Com a dignidade que lhe é própria, no sentido da respeitabilidade, da coerência e da tolerância e, usando do privilégio que é a sua transcendência, para a qual envia esta comensuração, também única, a da espiritualidade, no sentido do encontro com a perfeição da Divindade, aborde-se, então, a partir da dimensão educacional do homem, o papel de professor, o que significa, de facto, este ideal do Dever, precisamente no contexto de um sistema educativo globalizado, integral, aceitando, como inevitável, o ponto de partida em que a humanidade se encontra: ideologicamente materializada.
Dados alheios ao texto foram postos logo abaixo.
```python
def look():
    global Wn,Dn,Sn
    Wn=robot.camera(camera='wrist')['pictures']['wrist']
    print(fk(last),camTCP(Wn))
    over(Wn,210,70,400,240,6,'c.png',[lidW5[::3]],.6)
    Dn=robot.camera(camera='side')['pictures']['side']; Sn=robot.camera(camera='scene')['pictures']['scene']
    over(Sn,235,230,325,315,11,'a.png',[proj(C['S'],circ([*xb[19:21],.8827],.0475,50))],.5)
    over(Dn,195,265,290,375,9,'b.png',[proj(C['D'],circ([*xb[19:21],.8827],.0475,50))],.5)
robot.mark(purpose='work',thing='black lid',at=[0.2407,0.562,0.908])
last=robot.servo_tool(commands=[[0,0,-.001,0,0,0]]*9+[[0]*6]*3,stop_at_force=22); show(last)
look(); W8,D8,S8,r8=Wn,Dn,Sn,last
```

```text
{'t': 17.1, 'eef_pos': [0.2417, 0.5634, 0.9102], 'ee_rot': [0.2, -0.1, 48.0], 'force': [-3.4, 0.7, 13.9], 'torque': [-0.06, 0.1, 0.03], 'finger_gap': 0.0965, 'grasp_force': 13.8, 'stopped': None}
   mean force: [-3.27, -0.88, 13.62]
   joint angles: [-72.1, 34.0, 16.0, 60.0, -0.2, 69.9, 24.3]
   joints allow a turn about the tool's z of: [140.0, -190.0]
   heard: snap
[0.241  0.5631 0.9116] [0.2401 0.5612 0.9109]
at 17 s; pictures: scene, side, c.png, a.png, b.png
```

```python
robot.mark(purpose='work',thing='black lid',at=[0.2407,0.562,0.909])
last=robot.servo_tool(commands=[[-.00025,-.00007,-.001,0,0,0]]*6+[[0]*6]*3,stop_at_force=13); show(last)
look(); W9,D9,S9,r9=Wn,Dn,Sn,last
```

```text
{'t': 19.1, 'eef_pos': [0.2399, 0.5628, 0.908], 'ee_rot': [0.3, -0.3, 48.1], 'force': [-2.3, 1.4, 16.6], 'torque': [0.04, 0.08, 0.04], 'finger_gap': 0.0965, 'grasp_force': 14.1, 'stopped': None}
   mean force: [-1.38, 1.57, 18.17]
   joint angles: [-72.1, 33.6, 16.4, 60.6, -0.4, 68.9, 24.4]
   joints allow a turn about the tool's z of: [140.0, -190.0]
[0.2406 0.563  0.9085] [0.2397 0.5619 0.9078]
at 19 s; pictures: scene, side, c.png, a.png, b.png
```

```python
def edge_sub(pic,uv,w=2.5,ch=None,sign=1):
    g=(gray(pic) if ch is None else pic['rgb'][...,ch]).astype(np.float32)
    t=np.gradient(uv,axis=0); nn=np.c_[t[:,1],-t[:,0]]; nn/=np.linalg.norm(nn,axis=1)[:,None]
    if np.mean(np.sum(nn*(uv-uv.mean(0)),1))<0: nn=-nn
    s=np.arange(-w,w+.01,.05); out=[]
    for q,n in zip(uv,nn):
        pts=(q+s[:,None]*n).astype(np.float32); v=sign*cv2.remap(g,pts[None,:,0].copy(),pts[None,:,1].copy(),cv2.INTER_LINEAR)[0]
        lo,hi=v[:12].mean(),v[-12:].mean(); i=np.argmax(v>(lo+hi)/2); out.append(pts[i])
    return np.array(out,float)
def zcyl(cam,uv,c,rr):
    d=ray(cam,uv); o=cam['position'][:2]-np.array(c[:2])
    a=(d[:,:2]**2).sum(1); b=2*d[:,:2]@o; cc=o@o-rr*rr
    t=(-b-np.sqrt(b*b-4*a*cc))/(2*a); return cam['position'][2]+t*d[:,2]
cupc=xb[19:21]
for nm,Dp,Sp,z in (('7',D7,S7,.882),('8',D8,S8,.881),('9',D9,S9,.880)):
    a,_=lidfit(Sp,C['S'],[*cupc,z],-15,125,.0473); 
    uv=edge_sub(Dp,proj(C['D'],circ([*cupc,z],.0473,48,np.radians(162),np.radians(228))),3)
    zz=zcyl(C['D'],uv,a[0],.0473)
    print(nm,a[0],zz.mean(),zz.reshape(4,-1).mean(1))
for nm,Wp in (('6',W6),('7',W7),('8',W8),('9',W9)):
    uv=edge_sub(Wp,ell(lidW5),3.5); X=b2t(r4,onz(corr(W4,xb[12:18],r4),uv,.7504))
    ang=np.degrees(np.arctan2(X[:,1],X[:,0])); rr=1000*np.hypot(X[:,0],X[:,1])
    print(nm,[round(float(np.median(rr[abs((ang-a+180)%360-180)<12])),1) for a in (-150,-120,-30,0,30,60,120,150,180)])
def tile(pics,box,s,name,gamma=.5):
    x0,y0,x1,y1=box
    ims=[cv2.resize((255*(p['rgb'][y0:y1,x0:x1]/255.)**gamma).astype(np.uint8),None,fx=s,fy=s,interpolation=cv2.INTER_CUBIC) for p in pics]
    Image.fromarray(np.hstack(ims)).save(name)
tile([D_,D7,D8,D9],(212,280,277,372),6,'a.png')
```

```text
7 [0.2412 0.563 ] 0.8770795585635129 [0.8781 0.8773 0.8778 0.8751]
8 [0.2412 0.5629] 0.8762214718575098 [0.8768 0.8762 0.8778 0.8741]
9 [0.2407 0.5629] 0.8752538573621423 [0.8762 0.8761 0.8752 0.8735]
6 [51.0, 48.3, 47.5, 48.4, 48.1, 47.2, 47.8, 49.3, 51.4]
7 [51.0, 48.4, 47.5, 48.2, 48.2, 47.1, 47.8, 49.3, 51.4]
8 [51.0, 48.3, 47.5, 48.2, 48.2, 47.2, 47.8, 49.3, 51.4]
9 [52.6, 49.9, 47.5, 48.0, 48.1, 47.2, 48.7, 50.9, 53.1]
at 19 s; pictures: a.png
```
A dimensão educacional do homem implica, afinal: uma atitude facilitadora e recetiva para novas técnicas educativas; novas pedagogias/andragogia; novas didáticas; novas metodologias, enfim, novos objetivos. A predisposição e abertura ao ainda não científico, e ao não cognitivo, são um contributo importante para novas estratégias, novos compromissos.

A tolerância do cidadão-cientista deve ser correlativa com a sua humildade intelectual e, nesse sentido, pode aceitar, sem o preconceito positivista, outras abordagens, não tradicionais, mas, eventualmente, interessantes e até proveitosas na perspetiva educativa.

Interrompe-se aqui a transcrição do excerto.